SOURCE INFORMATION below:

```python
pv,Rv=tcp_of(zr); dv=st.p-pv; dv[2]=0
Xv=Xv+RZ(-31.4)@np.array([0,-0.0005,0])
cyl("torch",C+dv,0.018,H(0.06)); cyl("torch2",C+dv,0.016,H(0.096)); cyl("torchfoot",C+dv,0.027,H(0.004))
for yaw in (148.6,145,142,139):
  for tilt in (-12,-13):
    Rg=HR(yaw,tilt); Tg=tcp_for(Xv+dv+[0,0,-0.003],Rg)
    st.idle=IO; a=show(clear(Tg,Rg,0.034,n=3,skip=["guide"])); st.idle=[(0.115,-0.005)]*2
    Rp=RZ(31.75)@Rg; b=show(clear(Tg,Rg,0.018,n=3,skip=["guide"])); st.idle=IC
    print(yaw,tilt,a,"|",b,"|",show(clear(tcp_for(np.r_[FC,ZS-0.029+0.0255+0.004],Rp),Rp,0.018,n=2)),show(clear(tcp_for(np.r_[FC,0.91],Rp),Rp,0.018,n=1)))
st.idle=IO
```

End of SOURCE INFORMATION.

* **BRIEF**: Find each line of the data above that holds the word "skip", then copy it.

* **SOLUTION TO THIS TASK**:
    st.idle=IO; a=show(clear(Tg,Rg,0.034,n=3,skip=["guide"])); st.idle=[(0.115,-0.005)]*2
    Rp=RZ(31.75)@Rg; b=show(clear(Tg,Rg,0.018,n=3,skip=["guide"])); st.idle=IC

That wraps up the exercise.